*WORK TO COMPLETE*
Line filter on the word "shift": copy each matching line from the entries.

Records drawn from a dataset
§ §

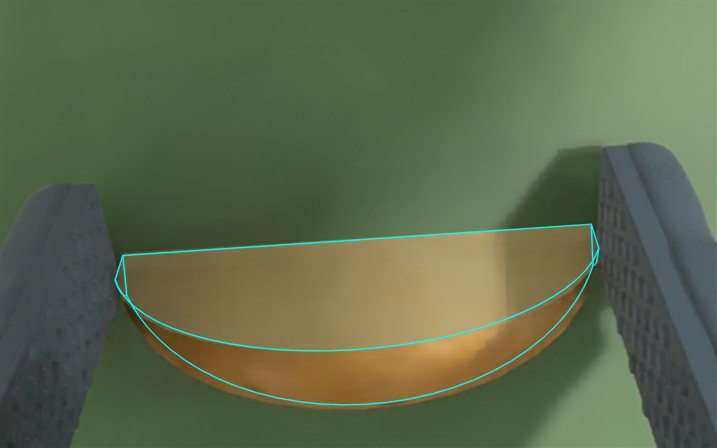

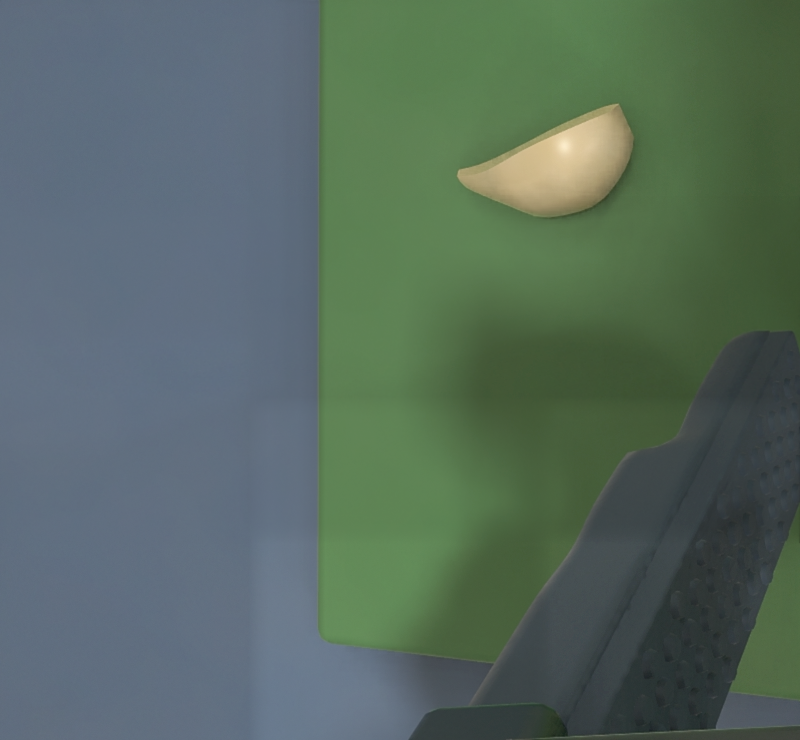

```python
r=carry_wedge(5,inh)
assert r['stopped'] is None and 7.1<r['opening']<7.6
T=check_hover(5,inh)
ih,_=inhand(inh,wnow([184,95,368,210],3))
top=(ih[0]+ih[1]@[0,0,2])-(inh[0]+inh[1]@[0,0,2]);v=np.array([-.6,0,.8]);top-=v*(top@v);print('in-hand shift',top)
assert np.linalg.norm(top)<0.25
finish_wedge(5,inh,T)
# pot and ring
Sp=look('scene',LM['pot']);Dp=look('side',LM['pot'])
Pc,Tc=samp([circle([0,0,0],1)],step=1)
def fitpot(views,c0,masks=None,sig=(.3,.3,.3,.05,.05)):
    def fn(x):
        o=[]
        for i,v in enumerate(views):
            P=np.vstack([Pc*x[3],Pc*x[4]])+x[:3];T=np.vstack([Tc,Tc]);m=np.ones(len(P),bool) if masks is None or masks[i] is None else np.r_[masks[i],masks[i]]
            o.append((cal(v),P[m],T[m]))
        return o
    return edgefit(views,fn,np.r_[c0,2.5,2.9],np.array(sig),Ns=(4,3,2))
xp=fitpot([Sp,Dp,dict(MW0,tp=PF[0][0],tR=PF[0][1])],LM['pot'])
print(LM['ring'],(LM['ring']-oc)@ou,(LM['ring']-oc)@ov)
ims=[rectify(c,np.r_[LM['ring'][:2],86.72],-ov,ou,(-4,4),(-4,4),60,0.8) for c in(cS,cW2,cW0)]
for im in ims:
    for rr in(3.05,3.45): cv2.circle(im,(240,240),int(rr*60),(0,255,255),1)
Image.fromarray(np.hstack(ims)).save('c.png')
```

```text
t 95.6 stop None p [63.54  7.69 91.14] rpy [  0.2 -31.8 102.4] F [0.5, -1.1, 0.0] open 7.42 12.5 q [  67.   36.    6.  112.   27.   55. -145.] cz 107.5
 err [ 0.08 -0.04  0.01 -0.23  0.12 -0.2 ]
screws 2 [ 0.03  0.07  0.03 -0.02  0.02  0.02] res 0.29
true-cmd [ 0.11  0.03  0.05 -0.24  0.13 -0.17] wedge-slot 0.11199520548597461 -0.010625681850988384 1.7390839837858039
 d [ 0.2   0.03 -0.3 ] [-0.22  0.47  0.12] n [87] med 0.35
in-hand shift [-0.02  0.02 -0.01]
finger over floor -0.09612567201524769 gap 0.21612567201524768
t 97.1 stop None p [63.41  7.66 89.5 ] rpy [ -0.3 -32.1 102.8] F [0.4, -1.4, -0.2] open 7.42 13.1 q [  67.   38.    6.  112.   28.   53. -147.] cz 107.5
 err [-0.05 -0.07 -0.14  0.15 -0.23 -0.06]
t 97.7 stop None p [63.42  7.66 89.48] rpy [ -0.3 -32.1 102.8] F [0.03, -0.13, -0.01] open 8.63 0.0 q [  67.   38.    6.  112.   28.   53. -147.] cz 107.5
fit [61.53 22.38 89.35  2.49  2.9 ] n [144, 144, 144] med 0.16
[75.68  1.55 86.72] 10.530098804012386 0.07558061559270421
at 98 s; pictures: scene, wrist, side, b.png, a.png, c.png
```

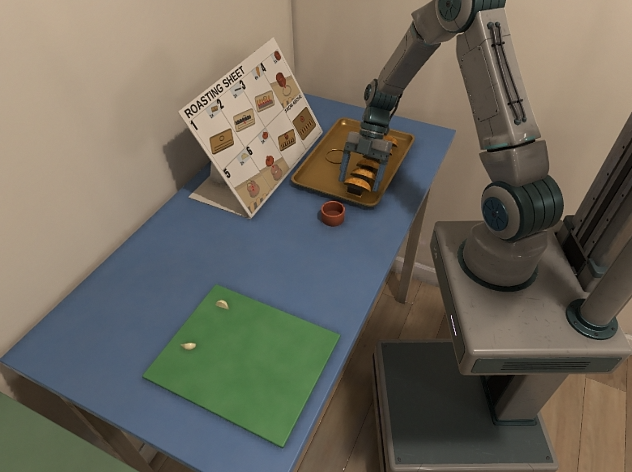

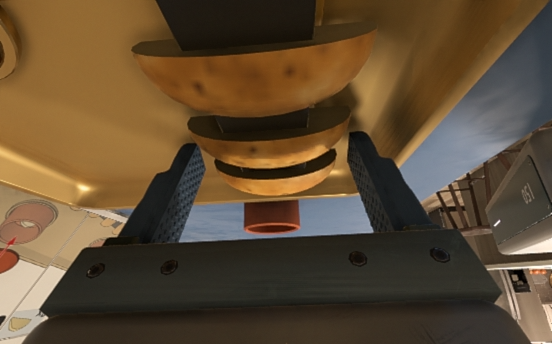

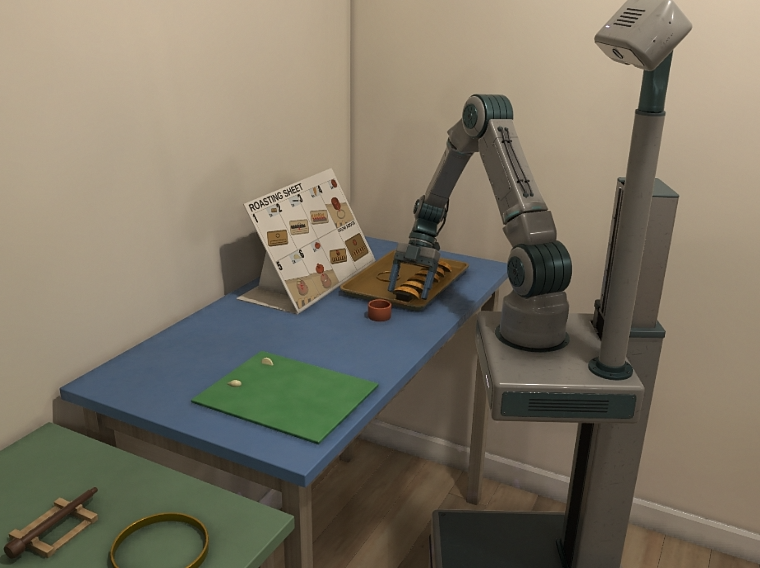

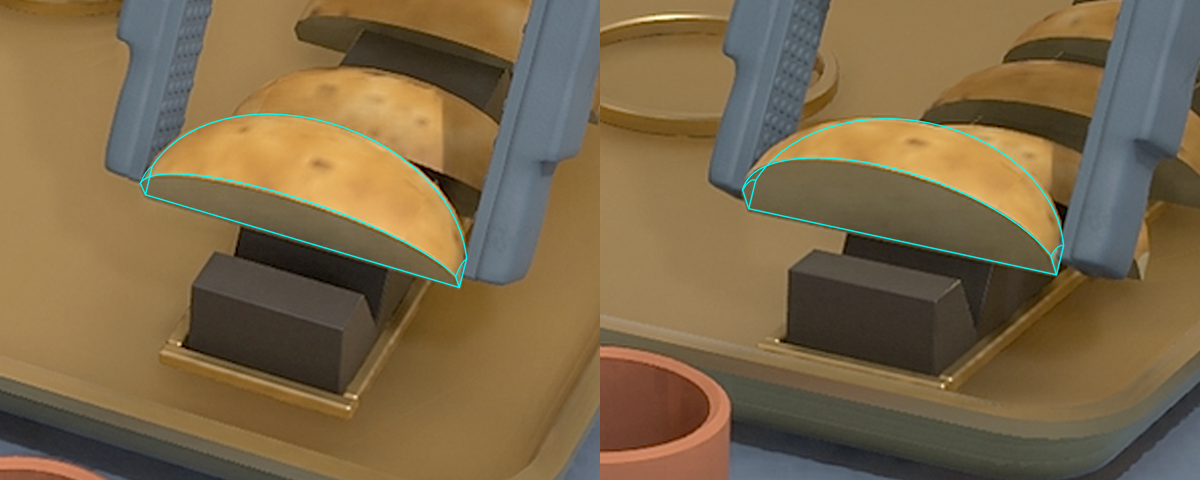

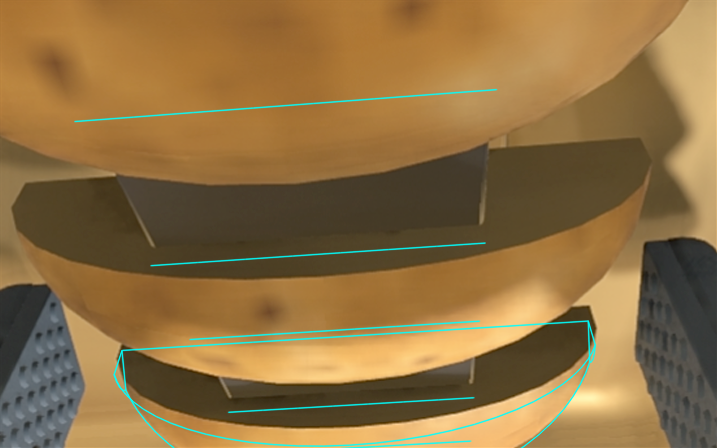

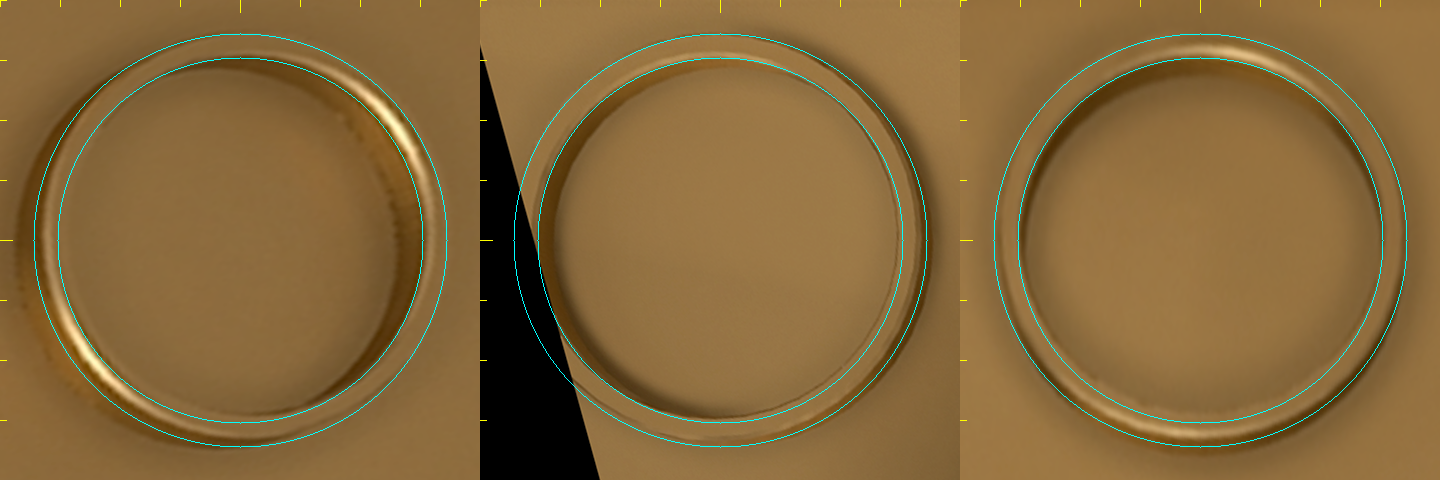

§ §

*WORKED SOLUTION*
top=(ih[0]+ih[1]@[0,0,2])-(inh[0]+inh[1]@[0,0,2]);v=np.array([-.6,0,.8]);top-=v*(top@v);print('in-hand shift',top)
in-hand shift [-0.02  0.02 -0.01]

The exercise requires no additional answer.